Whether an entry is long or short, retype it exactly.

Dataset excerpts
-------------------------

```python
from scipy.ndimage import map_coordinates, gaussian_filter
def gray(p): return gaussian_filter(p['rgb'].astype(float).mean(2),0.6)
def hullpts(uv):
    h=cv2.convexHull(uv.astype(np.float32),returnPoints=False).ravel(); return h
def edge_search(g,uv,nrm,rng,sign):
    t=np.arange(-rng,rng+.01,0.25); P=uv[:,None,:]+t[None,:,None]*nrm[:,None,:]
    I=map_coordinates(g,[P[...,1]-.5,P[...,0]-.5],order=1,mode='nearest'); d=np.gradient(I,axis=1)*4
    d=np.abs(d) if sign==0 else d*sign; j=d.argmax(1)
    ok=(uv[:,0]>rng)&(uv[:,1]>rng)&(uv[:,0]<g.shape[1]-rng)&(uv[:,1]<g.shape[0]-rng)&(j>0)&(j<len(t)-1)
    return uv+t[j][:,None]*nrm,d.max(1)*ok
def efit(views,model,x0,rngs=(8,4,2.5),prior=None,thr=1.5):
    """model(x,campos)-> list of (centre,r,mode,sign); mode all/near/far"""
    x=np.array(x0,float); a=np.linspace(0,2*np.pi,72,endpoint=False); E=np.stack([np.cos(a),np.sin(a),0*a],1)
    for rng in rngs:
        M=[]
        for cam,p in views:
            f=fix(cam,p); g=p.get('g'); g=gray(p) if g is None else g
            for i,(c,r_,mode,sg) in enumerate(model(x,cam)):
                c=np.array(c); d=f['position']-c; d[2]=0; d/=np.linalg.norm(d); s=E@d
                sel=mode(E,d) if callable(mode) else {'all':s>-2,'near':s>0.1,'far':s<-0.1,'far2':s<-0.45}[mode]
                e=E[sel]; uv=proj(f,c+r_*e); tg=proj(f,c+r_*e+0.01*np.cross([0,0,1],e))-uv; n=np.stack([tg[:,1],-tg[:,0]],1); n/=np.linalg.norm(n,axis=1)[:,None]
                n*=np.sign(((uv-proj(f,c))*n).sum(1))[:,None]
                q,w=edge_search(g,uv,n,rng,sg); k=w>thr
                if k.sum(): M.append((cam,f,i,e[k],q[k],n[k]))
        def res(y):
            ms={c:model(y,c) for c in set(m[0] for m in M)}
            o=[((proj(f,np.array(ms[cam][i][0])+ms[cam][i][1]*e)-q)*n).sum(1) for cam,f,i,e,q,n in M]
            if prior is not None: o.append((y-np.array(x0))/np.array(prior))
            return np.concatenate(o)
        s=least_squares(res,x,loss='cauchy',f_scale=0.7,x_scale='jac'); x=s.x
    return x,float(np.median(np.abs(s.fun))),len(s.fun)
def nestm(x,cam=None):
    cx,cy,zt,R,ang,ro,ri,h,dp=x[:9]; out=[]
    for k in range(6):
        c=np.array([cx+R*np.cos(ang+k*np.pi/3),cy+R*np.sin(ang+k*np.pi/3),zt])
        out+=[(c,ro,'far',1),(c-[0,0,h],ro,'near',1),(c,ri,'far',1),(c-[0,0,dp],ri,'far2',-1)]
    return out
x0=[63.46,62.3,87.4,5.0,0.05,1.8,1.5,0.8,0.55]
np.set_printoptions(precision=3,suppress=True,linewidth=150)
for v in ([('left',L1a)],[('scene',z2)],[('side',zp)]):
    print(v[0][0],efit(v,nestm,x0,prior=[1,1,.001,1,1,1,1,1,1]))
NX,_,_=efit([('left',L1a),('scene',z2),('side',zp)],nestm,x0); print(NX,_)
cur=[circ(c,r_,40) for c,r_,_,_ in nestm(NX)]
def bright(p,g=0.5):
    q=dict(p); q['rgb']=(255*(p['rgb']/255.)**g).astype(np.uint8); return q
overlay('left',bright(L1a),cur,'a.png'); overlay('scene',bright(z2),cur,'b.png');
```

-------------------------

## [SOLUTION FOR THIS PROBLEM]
```python
from scipy.ndimage import map_coordinates, gaussian_filter
def gray(p): return gaussian_filter(p['rgb'].astype(float).mean(2),0.6)
def hullpts(uv):
    h=cv2.convexHull(uv.astype(np.float32),returnPoints=False).ravel(); return h
def edge_search(g,uv,nrm,rng,sign):
    t=np.arange(-rng,rng+.01,0.25); P=uv[:,None,:]+t[None,:,None]*nrm[:,None,:]
    I=map_coordinates(g,[P[...,1]-.5,P[...,0]-.5],order=1,mode='nearest'); d=np.gradient(I,axis=1)*4
    d=np.abs(d) if sign==0 else d*sign; j=d.argmax(1)
    ok=(uv[:,0]>rng)&(uv[:,1]>rng)&(uv[:,0]<g.shape[1]-rng)&(uv[:,1]<g.shape[0]-rng)&(j>0)&(j<len(t)-1)
    return uv+t[j][:,None]*nrm,d.max(1)*ok
def efit(views,model,x0,rngs=(8,4,2.5),prior=None,thr=1.5):
    """model(x,campos)-> list of (centre,r,mode,sign); mode all/near/far"""
    x=np.array(x0,float); a=np.linspace(0,2*np.pi,72,endpoint=False); E=np.stack([np.cos(a),np.sin(a),0*a],1)
    for rng in rngs:
        M=[]
        for cam,p in views:
            f=fix(cam,p); g=p.get('g'); g=gray(p) if g is None else g
            for i,(c,r_,mode,sg) in enumerate(model(x,cam)):
                c=np.array(c); d=f['position']-c; d[2]=0; d/=np.linalg.norm(d); s=E@d
                sel=mode(E,d) if callable(mode) else {'all':s>-2,'near':s>0.1,'far':s<-0.1,'far2':s<-0.45}[mode]
                e=E[sel]; uv=proj(f,c+r_*e); tg=proj(f,c+r_*e+0.01*np.cross([0,0,1],e))-uv; n=np.stack([tg[:,1],-tg[:,0]],1); n/=np.linalg.norm(n,axis=1)[:,None]
                n*=np.sign(((uv-proj(f,c))*n).sum(1))[:,None]
                q,w=edge_search(g,uv,n,rng,sg); k=w>thr
                if k.sum(): M.append((cam,f,i,e[k],q[k],n[k]))
        def res(y):
            ms={c:model(y,c) for c in set(m[0] for m in M)}
            o=[((proj(f,np.array(ms[cam][i][0])+ms[cam][i][1]*e)-q)*n).sum(1) for cam,f,i,e,q,n in M]
            if prior is not None: o.append((y-np.array(x0))/np.array(prior))
            return np.concatenate(o)
        s=least_squares(res,x,loss='cauchy',f_scale=0.7,x_scale='jac'); x=s.x
    return x,float(np.median(np.abs(s.fun))),len(s.fun)
def nestm(x,cam=None):
    cx,cy,zt,R,ang,ro,ri,h,dp=x[:9]; out=[]
    for k in range(6):
        c=np.array([cx+R*np.cos(ang+k*np.pi/3),cy+R*np.sin(ang+k*np.pi/3),zt])
        out+=[(c,ro,'far',1),(c-[0,0,h],ro,'near',1),(c,ri,'far',1),(c-[0,0,dp],ri,'far2',-1)]
    return out
x0=[63.46,62.3,87.4,5.0,0.05,1.8,1.5,0.8,0.55]
np.set_printoptions(precision=3,suppress=True,linewidth=150)
for v in ([('left',L1a)],[('scene',z2)],[('side',zp)]):
    print(v[0][0],efit(v,nestm,x0,prior=[1,1,.001,1,1,1,1,1,1]))
NX,_,_=efit([('left',L1a),('scene',z2),('side',zp)],nestm,x0); print(NX,_)
cur=[circ(c,r_,40) for c,r_,_,_ in nestm(NX)]
def bright(p,g=0.5):
    q=dict(p); q['rgb']=(255*(p['rgb']/255.)**g).astype(np.uint8); return q
overlay('left',bright(L1a),cur,'a.png'); overlay('scene',bright(z2),cur,'b.png');
```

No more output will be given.